Moving out . . . Moving on.

kirstin's new homeOn March 28, we moved Kirstin out of her mobile home which, until a year ago, she shared with her grandmother. The park her home is in will be closing, so selling it was necessary. It was much too big for Kirstin to keep up anyway. Now she is living comfortably in a one-bedroom apartment in Prescott Valley, only a short drive to where her grandmother lives in a care home.

kirstin in the kitchenBecause the mobile was the last place my mother lived independently, most of her possessions were still there. Anyone who has had to move elderly parents out of their home knows it is an unpleasant task–dismantling someone’s life, bit by bit and deciding what to do with it all.  I had a month to complete the move and so it seemed challenging but doable. At first I tried sorting through and making decisions about what to keep, give to other family members, sell, or give away. I even had a yard sale to get rid of some of the excess stuff my mom had acquired over her lifetime. (I found twelve coffee makers and a whole box full of irons.) But in the end, as time grew short, I resorted to rounding up boxes and hauling things off to my house to go through later.
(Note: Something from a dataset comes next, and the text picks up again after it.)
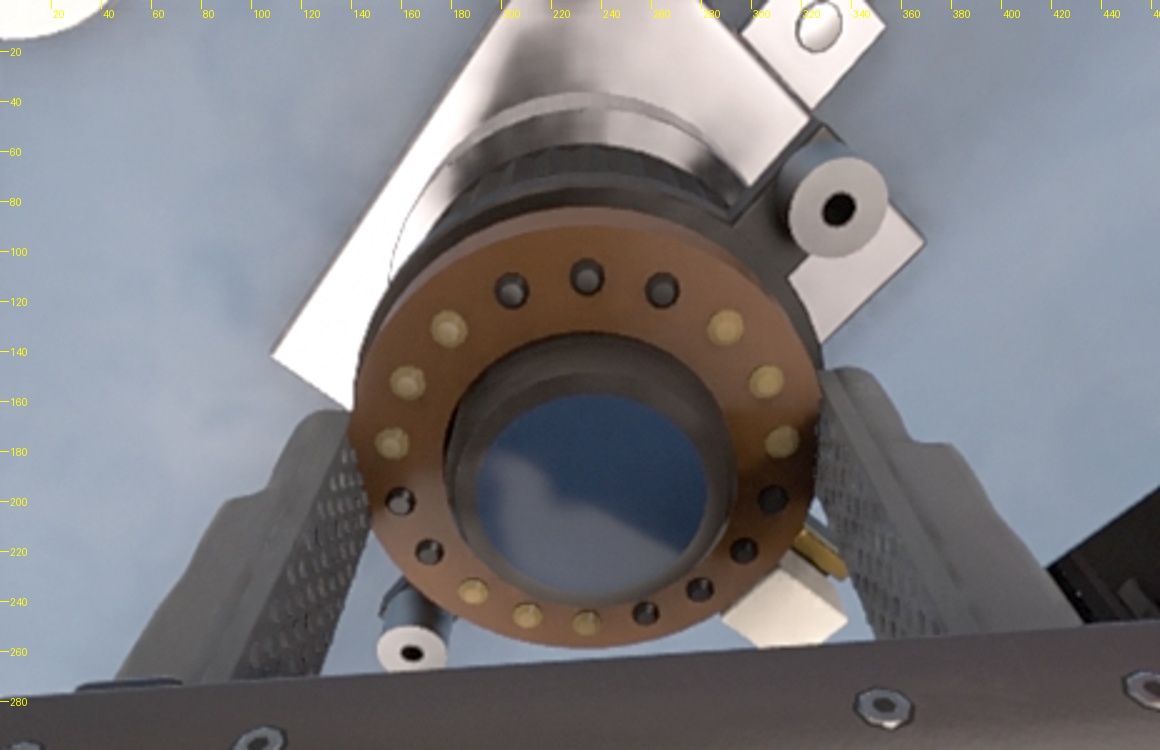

When moving day finally arrived, we began putting furniture and boxes into the twenty-six-foot U-Haul truck. (My son, Michael, thought we didn’t need such a large truck, but we filled every inch of it.) First we dropped off the furniture that would have to be stored in my garage. Then we took Kirstin’s furniture and boxes to her new apartment.  It was eight o’clock at night, when we finished, but the biggest part of the move was accomplished.

My euphoria over finishing the move only lasted until I returned to the mobile for what was left. After countless more trips with my car loaded down and three trips with our pickup, everything was finally out.  Now all that remains is dealing with the furniture that is taking up most of my garage, (I did manage to leave enough space to squeeze my car in.) and the 500 square feet of boxes in my basement. I hope I can accomplish that before I go into a care home myself.

The process of moving my mother gave me cause to think about my own future and how I want to leave things for my children to deal with. These are some of my thoughts. I hope they will be helpful to some of you.

  • If you treasure something, pass it on to a younger family member. Tell the story behind it–how you came to own it, why it’s special. In that way, it will become a family heirloom instead of another item in the Goodwill donation box.
  • If you are no longer using something, get rid of it–Give it to someone, sell it, donate it, throw it away. It could still be useful to someone. Don’t leave it to collect dust in your home.
  • Be selective about what you save. Keeping every birthday card you were ever given may seem thoughtful. But if you don’t enjoy reading the cards over and over, no one else will either. No matter how large your collection, it won’t make it into the Hallmark Hall of Fame. Keep what matters–pictures and special memorabilia–throw out the rest.
  • Make your life about people rather than possessions. Instead of giving your loved ones another knickknack to sit on a shelf, consider spending time with them. Take them to a museum or a park. Read a book together or watch a movie.  Go through old photo albums and recall family stories. The time you give will mean so much more than any gift you could think of.

In a book I’m reading, Life’s Greatest Lesson, by Allen R. Hunt, Grandma Lavish says that we should prepare for death, not fear it.  Today, we are writing the stories that will be told at our funerals. We have the chance now to decide how we want our story told. In the end, those stories are all we take with us from this world–and all we leave behind.